Exhaust emissions from a prototype non-road natural gas engine

Abstract

Since gas engines are considered a future solution to improve air quality and to mitigate climate impacts, there is an urgent need to understand their emissions. The aim for this study was to understand the phenomena affecting the formation of particulate emissions of a non-road natural gas engine. To achieve this, the engine’s exhaust emissions were characterized under different operating conditions. The regulated pollutants (gaseous CO, HC, and NOx; particulate matter (PM) and particle number (PN)) were determined experimentally and a detailed characterization of particulate pollutants over a wide particle size range (particles down to 1.2 nm) was conducted with state-of-the-art instrumentation considering both physical and chemical properties of the exhaust aerosol. The test engine was a prototype non-road spark-ignited natural gas engine, which was studied over the non-road steady test cycle (NRSC). The role of the three-way catalyst (TWC) was studied by sampling and characterizing the exhaust aerosol both with and without the TWC. The TWC was observed to efficiently remove the vast majority of the regulated gaseous (96% CO, 98% HC, 98% NOx) and particulate mass emissions (98%).
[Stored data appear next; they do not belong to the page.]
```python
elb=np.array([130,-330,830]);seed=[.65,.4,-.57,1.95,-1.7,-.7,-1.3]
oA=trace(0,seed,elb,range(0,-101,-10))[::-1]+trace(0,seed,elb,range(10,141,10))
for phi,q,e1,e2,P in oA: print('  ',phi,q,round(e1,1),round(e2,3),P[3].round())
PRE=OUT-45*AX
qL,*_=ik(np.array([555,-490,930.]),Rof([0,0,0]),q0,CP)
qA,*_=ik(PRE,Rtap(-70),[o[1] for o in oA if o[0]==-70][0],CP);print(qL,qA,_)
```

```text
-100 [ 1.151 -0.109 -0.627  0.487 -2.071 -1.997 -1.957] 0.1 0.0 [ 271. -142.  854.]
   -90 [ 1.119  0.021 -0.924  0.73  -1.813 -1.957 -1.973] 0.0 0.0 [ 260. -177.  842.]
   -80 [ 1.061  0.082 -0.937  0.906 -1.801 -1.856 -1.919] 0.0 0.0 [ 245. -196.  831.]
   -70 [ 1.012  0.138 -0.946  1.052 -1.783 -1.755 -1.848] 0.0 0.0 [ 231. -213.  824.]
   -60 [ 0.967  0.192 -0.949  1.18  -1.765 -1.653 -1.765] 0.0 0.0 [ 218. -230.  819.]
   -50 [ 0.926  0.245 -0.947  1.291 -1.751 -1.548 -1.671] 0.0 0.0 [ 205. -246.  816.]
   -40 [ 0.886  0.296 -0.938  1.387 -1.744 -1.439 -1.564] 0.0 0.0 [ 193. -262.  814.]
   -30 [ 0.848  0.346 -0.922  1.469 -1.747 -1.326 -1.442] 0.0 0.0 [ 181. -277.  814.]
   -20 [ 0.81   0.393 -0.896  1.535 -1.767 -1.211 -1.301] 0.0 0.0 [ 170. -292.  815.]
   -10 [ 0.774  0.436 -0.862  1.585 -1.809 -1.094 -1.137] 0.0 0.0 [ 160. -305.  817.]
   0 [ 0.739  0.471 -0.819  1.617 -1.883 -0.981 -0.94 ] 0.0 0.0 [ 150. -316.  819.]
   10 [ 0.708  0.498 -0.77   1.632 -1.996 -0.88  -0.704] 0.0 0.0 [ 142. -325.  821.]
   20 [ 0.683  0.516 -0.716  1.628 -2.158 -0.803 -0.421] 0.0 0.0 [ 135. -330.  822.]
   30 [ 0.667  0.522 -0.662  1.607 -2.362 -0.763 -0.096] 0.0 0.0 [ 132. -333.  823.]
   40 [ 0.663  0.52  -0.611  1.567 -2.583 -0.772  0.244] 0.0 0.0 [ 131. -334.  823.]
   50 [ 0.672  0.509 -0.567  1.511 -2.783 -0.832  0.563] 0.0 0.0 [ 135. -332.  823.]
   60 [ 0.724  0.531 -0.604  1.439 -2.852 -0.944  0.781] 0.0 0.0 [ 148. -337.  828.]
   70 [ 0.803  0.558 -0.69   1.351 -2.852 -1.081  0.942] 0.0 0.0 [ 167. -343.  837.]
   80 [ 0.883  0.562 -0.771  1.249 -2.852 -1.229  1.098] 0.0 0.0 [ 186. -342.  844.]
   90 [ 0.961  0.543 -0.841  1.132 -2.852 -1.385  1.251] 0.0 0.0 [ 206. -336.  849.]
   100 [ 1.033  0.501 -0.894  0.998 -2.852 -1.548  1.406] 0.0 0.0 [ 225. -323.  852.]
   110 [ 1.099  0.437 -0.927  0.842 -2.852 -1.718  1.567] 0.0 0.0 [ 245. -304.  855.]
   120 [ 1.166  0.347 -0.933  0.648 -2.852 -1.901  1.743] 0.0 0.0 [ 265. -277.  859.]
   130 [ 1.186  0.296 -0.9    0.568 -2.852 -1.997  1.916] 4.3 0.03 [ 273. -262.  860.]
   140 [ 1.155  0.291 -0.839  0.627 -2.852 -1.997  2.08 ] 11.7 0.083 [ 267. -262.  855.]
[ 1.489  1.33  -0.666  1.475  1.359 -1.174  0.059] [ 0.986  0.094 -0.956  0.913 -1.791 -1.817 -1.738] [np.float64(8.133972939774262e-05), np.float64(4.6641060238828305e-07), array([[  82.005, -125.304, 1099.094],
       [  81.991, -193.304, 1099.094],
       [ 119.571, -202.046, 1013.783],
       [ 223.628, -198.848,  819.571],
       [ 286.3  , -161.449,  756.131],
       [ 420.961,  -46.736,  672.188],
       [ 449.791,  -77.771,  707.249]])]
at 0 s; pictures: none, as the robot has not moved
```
In general, the measured particle number emission factors were highly dependent on the cut-off sizes of the condensation particle counters. Using CPCs with smaller cut-off sizes resulted in higher particle number emission factors. For black carbon (BC), the intermediate engine speed conditions (modes 5–7) led to lower BC emissions than the high speed conditions (modes 1–3). In contrast, highest BC emissions on a work basis were observed during idling. TWC did not influence BC levels. Without the TWC, PM was comprised mostly of organic compounds (70–100%). Downstream of the TWC, the majority of PM was, depending on the load, composed of organic compounds, sulfate, or black carbon. A statistical source apportionment based on mass spectra revealed that the PM1 was mostly related to unburned and burned lubricating oil, indicating a minor role of fuel in PM formation.